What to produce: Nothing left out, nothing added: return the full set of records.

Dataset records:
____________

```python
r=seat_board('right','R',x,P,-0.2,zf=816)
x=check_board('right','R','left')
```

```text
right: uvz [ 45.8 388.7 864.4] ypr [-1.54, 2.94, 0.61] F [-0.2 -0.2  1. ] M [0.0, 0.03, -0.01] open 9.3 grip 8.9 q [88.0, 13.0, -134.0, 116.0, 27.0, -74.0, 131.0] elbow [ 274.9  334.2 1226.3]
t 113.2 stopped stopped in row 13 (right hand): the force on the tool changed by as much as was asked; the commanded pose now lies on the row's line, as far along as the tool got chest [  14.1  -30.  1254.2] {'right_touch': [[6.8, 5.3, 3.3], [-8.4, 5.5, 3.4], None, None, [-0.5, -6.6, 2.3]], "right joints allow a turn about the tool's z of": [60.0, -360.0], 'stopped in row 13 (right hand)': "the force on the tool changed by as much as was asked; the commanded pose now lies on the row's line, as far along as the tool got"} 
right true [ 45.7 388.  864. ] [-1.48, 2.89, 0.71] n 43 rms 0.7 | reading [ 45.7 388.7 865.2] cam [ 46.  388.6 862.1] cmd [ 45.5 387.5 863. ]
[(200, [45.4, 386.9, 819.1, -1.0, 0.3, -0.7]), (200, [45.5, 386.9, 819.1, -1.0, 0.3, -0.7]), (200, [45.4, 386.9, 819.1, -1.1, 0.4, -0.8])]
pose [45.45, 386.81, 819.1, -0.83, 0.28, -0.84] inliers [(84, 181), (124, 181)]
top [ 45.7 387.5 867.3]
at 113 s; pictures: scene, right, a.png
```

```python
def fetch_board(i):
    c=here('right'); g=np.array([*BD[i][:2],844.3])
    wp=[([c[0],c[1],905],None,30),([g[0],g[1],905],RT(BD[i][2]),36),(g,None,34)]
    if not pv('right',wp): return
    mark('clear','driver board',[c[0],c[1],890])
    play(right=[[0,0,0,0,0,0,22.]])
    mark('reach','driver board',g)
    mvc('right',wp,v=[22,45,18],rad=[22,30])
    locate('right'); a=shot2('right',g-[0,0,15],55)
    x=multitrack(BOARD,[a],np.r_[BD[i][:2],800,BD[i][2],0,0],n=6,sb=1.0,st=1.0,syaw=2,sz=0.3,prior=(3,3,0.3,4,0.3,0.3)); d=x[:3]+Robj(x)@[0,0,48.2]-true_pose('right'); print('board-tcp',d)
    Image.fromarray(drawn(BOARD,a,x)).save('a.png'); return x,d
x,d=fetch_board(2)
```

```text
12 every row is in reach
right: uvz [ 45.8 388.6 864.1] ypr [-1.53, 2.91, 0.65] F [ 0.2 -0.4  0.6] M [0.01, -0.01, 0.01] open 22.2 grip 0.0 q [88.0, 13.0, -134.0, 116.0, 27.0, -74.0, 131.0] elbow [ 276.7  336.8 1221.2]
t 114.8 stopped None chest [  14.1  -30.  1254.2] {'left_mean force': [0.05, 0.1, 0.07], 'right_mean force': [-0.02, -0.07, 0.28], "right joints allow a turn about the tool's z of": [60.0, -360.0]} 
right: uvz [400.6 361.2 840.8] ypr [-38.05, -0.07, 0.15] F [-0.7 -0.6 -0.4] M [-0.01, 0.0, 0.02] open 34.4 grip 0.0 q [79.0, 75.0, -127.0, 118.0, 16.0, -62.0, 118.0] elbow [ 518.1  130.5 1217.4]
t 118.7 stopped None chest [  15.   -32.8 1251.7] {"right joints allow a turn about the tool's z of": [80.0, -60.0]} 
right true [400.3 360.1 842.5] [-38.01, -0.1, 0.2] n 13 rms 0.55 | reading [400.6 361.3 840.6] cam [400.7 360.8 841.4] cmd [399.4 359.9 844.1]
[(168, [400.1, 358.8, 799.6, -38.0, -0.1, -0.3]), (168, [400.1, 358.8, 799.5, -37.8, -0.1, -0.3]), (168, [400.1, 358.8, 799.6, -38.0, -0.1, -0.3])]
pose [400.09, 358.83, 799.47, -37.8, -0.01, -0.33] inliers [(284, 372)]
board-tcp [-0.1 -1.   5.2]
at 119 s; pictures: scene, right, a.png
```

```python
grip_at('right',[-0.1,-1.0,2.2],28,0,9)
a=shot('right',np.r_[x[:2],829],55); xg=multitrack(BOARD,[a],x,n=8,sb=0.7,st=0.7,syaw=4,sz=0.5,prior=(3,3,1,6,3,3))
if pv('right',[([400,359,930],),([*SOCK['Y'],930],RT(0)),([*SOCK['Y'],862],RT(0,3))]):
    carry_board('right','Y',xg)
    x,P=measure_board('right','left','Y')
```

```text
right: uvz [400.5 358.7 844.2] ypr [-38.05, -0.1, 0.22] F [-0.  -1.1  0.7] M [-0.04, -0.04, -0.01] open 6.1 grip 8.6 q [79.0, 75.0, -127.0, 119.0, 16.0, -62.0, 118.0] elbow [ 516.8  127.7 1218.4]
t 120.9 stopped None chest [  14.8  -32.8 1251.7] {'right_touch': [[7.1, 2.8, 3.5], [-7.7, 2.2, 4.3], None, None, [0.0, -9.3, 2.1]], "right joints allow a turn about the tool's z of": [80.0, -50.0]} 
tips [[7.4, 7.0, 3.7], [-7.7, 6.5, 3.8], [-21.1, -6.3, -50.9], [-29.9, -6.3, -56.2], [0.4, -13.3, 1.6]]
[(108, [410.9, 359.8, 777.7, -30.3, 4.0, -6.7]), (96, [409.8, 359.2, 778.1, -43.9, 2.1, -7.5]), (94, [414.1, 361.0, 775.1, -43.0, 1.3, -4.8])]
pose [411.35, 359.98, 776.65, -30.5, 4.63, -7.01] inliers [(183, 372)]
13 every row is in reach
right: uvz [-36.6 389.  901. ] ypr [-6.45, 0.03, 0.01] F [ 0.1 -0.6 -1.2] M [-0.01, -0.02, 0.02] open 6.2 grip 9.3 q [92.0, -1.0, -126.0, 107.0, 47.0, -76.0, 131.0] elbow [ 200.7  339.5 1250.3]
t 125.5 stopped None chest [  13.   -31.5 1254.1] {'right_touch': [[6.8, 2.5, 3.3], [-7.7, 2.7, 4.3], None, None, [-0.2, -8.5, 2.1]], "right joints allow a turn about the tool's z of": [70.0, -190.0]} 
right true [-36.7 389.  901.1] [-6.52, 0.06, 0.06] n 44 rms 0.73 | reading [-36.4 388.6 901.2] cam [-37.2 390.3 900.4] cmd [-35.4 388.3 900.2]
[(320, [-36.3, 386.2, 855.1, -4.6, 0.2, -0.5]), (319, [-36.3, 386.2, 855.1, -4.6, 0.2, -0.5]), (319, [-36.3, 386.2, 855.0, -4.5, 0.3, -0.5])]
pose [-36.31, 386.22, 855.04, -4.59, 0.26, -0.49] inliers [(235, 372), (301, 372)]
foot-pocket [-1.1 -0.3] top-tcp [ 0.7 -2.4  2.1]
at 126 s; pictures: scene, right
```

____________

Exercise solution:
```python
r=seat_board('right','R',x,P,-0.2,zf=816)
x=check_board('right','R','left')
```

```text
right: uvz [ 45.8 388.7 864.4] ypr [-1.54, 2.94, 0.61] F [-0.2 -0.2  1. ] M [0.0, 0.03, -0.01] open 9.3 grip 8.9 q [88.0, 13.0, -134.0, 116.0, 27.0, -74.0, 131.0] elbow [ 274.9  334.2 1226.3]
t 113.2 stopped stopped in row 13 (right hand): the force on the tool changed by as much as was asked; the commanded pose now lies on the row's line, as far along as the tool got chest [  14.1  -30.  1254.2] {'right_touch': [[6.8, 5.3, 3.3], [-8.4, 5.5, 3.4], None, None, [-0.5, -6.6, 2.3]], "right joints allow a turn about the tool's z of": [60.0, -360.0], 'stopped in row 13 (right hand)': "the force on the tool changed by as much as was asked; the commanded pose now lies on the row's line, as far along as the tool got"} 
right true [ 45.7 388.  864. ] [-1.48, 2.89, 0.71] n 43 rms 0.7 | reading [ 45.7 388.7 865.2] cam [ 46.  388.6 862.1] cmd [ 45.5 387.5 863. ]
[(200, [45.4, 386.9, 819.1, -1.0, 0.3, -0.7]), (200, [45.5, 386.9, 819.1, -1.0, 0.3, -0.7]), (200, [45.4, 386.9, 819.1, -1.1, 0.4, -0.8])]
pose [45.45, 386.81, 819.1, -0.83, 0.28, -0.84] inliers [(84, 181), (124, 181)]
top [ 45.7 387.5 867.3]
at 113 s; pictures: scene, right, a.png
```

```python
def fetch_board(i):
    c=here('right'); g=np.array([*BD[i][:2],844.3])
    wp=[([c[0],c[1],905],None,30),([g[0],g[1],905],RT(BD[i][2]),36),(g,None,34)]
    if not pv('right',wp): return
    mark('clear','driver board',[c[0],c[1],890])
    play(right=[[0,0,0,0,0,0,22.]])
    mark('reach','driver board',g)
    mvc('right',wp,v=[22,45,18],rad=[22,30])
    locate('right'); a=shot2('right',g-[0,0,15],55)
    x=multitrack(BOARD,[a],np.r_[BD[i][:2],800,BD[i][2],0,0],n=6,sb=1.0,st=1.0,syaw=2,sz=0.3,prior=(3,3,0.3,4,0.3,0.3)); d=x[:3]+Robj(x)@[0,0,48.2]-true_pose('right'); print('board-tcp',d)
    Image.fromarray(drawn(BOARD,a,x)).save('a.png'); return x,d
x,d=fetch_board(2)
```

```text
12 every row is in reach
right: uvz [ 45.8 388.6 864.1] ypr [-1.53, 2.91, 0.65] F [ 0.2 -0.4  0.6] M [0.01, -0.01, 0.01] open 22.2 grip 0.0 q [88.0, 13.0, -134.0, 116.0, 27.0, -74.0, 131.0] elbow [ 276.7  336.8 1221.2]
t 114.8 stopped None chest [  14.1  -30.  1254.2] {'left_mean force': [0.05, 0.1, 0.07], 'right_mean force': [-0.02, -0.07, 0.28], "right joints allow a turn about the tool's z of": [60.0, -360.0]} 
right: uvz [400.6 361.2 840.8] ypr [-38.05, -0.07, 0.15] F [-0.7 -0.6 -0.4] M [-0.01, 0.0, 0.02] open 34.4 grip 0.0 q [79.0, 75.0, -127.0, 118.0, 16.0, -62.0, 118.0] elbow [ 518.1  130.5 1217.4]
t 118.7 stopped None chest [  15.   -32.8 1251.7] {"right joints allow a turn about the tool's z of": [80.0, -60.0]} 
right true [400.3 360.1 842.5] [-38.01, -0.1, 0.2] n 13 rms 0.55 | reading [400.6 361.3 840.6] cam [400.7 360.8 841.4] cmd [399.4 359.9 844.1]
[(168, [400.1, 358.8, 799.6, -38.0, -0.1, -0.3]), (168, [400.1, 358.8, 799.5, -37.8, -0.1, -0.3]), (168, [400.1, 358.8, 799.6, -38.0, -0.1, -0.3])]
pose [400.09, 358.83, 799.47, -37.8, -0.01, -0.33] inliers [(284, 372)]
board-tcp [-0.1 -1.   5.2]
at 119 s; pictures: scene, right, a.png
```

```python
grip_at('right',[-0.1,-1.0,2.2],28,0,9)
a=shot('right',np.r_[x[:2],829],55); xg=multitrack(BOARD,[a],x,n=8,sb=0.7,st=0.7,syaw=4,sz=0.5,prior=(3,3,1,6,3,3))
if pv('right',[([400,359,930],),([*SOCK['Y'],930],RT(0)),([*SOCK['Y'],862],RT(0,3))]):
    carry_board('right','Y',xg)
    x,P=measure_board('right','left','Y')
```

```text
right: uvz [400.5 358.7 844.2] ypr [-38.05, -0.1, 0.22] F [-0.  -1.1  0.7] M [-0.04, -0.04, -0.01] open 6.1 grip 8.6 q [79.0, 75.0, -127.0, 119.0, 16.0, -62.0, 118.0] elbow [ 516.8  127.7 1218.4]
t 120.9 stopped None chest [  14.8  -32.8 1251.7] {'right_touch': [[7.1, 2.8, 3.5], [-7.7, 2.2, 4.3], None, None, [0.0, -9.3, 2.1]], "right joints allow a turn about the tool's z of": [80.0, -50.0]} 
tips [[7.4, 7.0, 3.7], [-7.7, 6.5, 3.8], [-21.1, -6.3, -50.9], [-29.9, -6.3, -56.2], [0.4, -13.3, 1.6]]
[(108, [410.9, 359.8, 777.7, -30.3, 4.0, -6.7]), (96, [409.8, 359.2, 778.1, -43.9, 2.1, -7.5]), (94, [414.1, 361.0, 775.1, -43.0, 1.3, -4.8])]
pose [411.35, 359.98, 776.65, -30.5, 4.63, -7.01] inliers [(183, 372)]
13 every row is in reach
right: uvz [-36.6 389.  901. ] ypr [-6.45, 0.03, 0.01] F [ 0.1 -0.6 -1.2] M [-0.01, -0.02, 0.02] open 6.2 grip 9.3 q [92.0, -1.0, -126.0, 107.0, 47.0, -76.0, 131.0] elbow [ 200.7  339.5 1250.3]
t 125.5 stopped None chest [  13.   -31.5 1254.1] {'right_touch': [[6.8, 2.5, 3.3], [-7.7, 2.7, 4.3], None, None, [-0.2, -8.5, 2.1]], "right joints allow a turn about the tool's z of": [70.0, -190.0]} 
right true [-36.7 389.  901.1] [-6.52, 0.06, 0.06] n 44 rms 0.73 | reading [-36.4 388.6 901.2] cam [-37.2 390.3 900.4] cmd [-35.4 388.3 900.2]
[(320, [-36.3, 386.2, 855.1, -4.6, 0.2, -0.5]), (319, [-36.3, 386.2, 855.1, -4.6, 0.2, -0.5]), (319, [-36.3, 386.2, 855.0, -4.5, 0.3, -0.5])]
pose [-36.31, 386.22, 855.04, -4.59, 0.26, -0.49] inliers [(235, 372), (301, 372)]
foot-pocket [-1.1 -0.3] top-tcp [ 0.7 -2.4  2.1]
at 126 s; pictures: scene, right
```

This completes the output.